Running is not an activity you associate with my family. So
says my brother Rod.
This is true in recent decades. Vigorous exercise has not been
our forte. That changed when I was lured to join the regular circuit runners
around Nijojo (Nijo Castle) in Kyoto. A 2 km circuit that encircles the castle,
its moat and the surrounding hedge.
Aerobic exercise has a long and positive connection with
creative writing. Walking is recommended as the most natural way to enhance
creativity and stimulate insights.
I love to walk, and now I love to run. As well as helping my
fitness and ability to climb mountains, it has opened new worlds to delight and
stimulate the senses.
Early morning is the best time to run I find. As do many
others, of all ages and levels of fitness.
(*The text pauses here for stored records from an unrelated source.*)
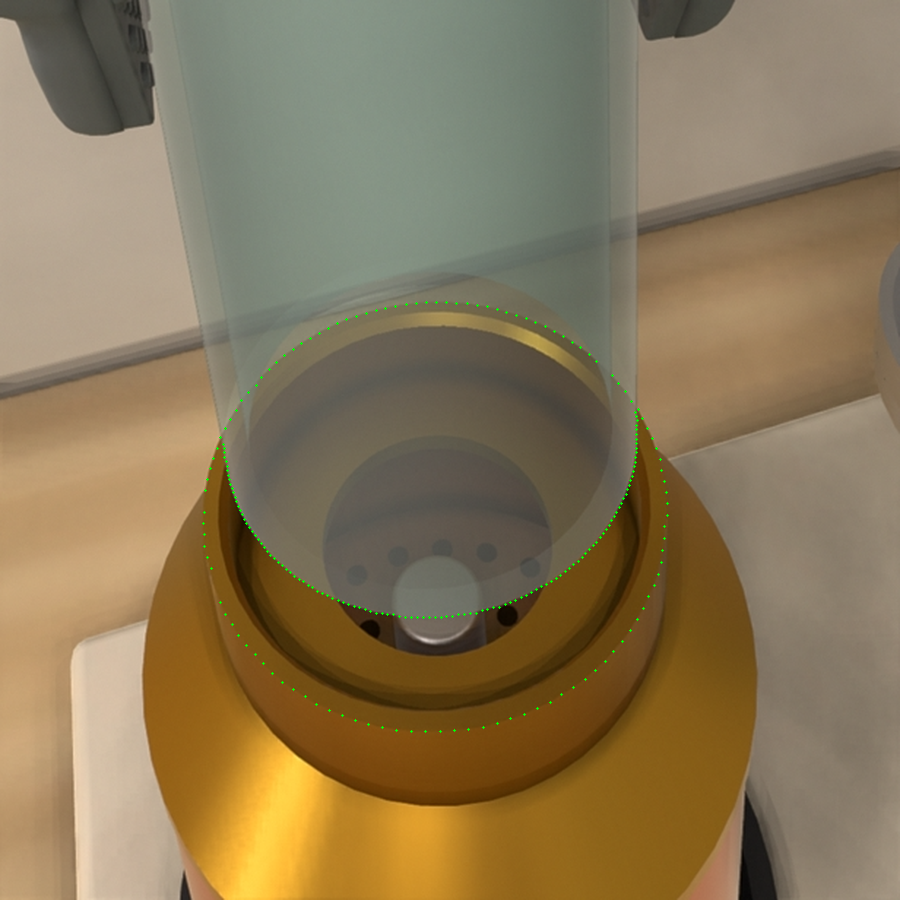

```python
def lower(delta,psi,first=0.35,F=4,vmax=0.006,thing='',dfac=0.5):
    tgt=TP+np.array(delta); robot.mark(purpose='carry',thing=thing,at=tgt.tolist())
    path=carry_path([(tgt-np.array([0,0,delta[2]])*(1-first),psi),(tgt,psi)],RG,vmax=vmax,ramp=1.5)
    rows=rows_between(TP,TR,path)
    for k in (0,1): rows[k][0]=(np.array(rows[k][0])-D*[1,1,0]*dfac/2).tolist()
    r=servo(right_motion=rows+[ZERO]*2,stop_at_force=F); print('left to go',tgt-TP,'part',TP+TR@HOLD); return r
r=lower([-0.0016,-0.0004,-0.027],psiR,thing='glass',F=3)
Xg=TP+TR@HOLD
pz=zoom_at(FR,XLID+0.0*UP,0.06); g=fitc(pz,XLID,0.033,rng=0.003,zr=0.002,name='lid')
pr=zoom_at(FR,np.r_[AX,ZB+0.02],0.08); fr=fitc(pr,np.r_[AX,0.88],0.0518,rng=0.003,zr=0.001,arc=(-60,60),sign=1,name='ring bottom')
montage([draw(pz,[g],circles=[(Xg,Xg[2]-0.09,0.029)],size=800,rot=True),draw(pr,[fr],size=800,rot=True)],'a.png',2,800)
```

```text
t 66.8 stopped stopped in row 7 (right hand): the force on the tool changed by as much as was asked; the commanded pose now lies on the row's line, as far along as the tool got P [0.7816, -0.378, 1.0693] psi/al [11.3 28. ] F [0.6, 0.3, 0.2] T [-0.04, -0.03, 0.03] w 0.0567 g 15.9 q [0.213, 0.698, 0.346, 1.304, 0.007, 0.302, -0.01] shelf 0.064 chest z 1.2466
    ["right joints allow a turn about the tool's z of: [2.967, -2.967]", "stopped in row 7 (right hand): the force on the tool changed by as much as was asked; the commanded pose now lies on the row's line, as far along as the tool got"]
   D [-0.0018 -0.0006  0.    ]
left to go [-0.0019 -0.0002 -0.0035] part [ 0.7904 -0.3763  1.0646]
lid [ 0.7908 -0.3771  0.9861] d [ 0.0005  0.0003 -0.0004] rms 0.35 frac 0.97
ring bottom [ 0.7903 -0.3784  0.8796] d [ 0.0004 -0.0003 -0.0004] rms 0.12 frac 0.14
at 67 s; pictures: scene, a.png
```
These companions, especially those
in their elder years, motivate me to start the day in a good way.
Most of us run or walk anti-clockwise except for one
gentleman who defies the norm. He is yet to say hello when he passes by. I hope
that will change, as it has with others as I become a regular.
Every day is different around the castle, the moat and the
hedge. Many surprises have revealed themselves since I started running around 12
months ago.
What first seemed like a biological desert of hedge and lawn,
with planted Sakura and pine trees, has turned out to be far from it. The
Nijojo circuit provides homes for many.
As the seasons progress different plants and animals present
themselves, often in subtle ways. It is important to have your eyes and mind
wide open so not to miss them.
My most exciting discovery has been the thousands of spiral orchids (Spiranthes sinensis) growing between the moat and the hedge during tsuyu, the rainy season.
Thousands of spiders use the hedge as habitat, their flat
extended webs catching the raindrops like ephemeral jewels.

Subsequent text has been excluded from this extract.